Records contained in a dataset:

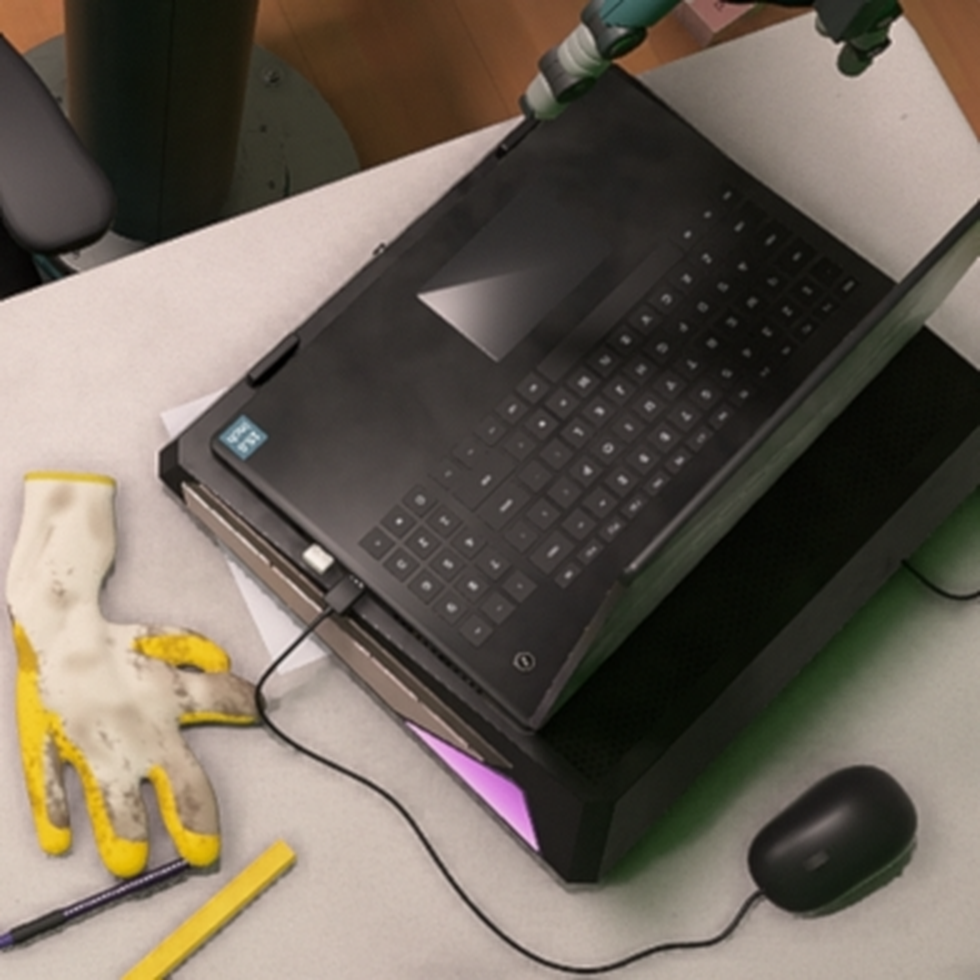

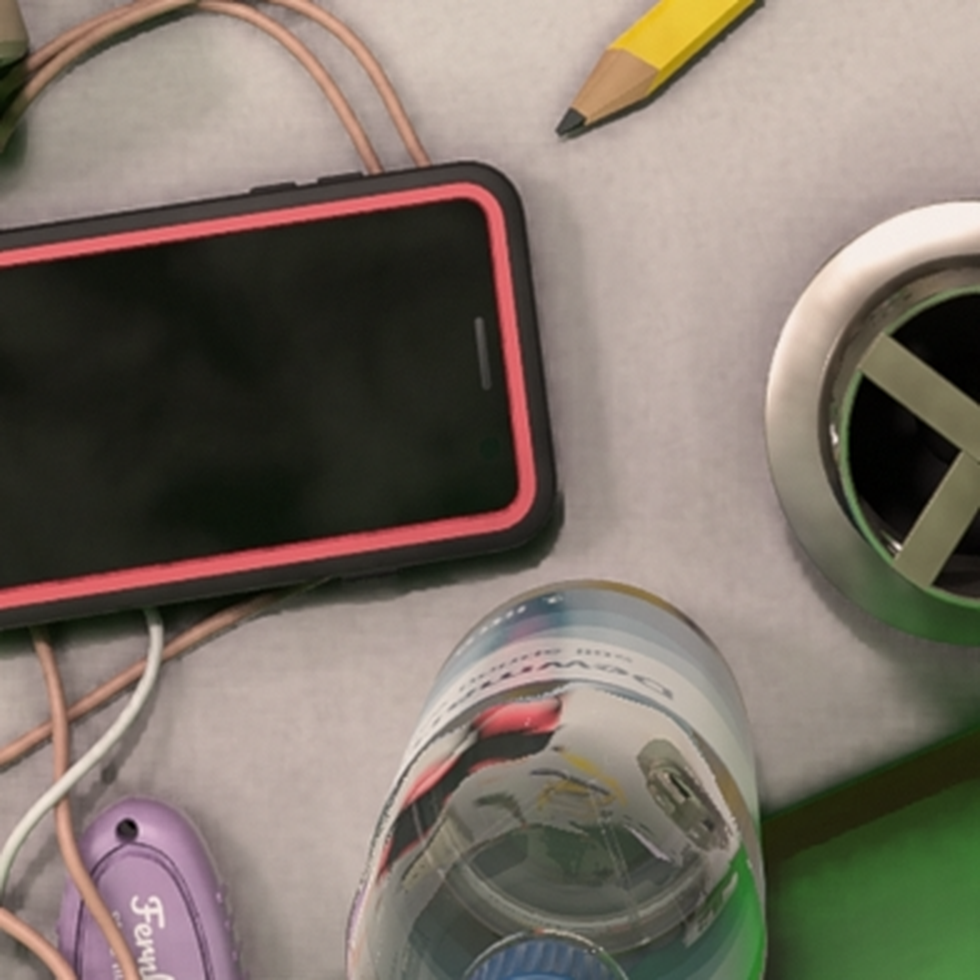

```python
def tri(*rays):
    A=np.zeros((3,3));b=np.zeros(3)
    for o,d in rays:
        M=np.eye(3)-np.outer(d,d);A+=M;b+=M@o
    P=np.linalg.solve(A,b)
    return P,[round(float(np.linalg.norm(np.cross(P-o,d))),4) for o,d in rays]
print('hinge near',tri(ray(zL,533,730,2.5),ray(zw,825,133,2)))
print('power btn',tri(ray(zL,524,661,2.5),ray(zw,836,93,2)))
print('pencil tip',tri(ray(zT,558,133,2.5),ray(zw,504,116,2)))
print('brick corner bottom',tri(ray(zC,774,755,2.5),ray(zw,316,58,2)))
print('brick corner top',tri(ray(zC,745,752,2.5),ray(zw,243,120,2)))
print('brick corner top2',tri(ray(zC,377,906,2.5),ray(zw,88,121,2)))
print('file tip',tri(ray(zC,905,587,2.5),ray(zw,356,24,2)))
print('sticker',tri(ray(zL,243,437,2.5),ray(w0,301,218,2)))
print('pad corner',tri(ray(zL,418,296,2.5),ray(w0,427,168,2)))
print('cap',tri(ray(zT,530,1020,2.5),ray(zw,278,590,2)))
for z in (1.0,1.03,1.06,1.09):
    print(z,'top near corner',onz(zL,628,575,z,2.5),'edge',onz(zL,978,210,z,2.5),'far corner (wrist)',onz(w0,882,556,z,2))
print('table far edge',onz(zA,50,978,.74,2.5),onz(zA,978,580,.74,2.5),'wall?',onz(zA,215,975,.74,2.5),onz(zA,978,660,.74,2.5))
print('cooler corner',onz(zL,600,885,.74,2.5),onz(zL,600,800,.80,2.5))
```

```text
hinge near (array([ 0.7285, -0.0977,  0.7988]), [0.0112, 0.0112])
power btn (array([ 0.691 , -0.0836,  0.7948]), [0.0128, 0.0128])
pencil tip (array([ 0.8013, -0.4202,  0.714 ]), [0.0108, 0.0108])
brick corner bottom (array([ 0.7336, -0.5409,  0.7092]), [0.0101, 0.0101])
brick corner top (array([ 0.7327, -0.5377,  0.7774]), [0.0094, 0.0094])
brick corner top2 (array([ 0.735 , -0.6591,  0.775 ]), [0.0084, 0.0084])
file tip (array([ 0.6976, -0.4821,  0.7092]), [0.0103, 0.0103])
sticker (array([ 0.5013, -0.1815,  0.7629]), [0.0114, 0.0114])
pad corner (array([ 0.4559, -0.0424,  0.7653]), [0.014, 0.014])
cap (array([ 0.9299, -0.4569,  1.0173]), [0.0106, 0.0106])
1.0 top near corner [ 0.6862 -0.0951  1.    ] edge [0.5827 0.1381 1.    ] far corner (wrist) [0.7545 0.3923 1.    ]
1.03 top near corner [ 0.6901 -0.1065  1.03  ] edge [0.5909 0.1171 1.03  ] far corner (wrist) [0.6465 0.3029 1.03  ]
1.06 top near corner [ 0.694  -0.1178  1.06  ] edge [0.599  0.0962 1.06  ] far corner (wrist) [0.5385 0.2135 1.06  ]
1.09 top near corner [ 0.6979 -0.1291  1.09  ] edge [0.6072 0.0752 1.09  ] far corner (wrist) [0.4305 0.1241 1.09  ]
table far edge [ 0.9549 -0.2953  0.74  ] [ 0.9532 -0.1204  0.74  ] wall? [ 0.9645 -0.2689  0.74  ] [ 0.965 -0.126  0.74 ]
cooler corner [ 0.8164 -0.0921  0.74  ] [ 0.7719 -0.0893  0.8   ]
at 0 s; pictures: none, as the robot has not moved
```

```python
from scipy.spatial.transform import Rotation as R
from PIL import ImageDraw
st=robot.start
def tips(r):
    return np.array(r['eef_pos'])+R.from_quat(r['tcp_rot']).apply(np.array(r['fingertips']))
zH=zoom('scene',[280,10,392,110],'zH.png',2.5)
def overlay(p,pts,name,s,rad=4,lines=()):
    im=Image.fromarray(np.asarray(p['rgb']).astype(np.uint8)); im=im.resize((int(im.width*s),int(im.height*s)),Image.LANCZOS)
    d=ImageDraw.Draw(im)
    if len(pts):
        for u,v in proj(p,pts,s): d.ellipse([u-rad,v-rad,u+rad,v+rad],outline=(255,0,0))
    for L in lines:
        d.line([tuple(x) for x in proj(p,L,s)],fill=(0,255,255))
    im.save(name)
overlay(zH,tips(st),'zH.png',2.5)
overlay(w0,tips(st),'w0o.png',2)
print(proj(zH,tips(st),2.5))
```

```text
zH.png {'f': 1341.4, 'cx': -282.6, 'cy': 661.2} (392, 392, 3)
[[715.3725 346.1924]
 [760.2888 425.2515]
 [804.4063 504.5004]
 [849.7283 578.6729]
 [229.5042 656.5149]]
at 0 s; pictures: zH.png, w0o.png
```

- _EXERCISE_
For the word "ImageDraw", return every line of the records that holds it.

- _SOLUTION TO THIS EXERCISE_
from PIL import ImageDraw
    d=ImageDraw.Draw(im)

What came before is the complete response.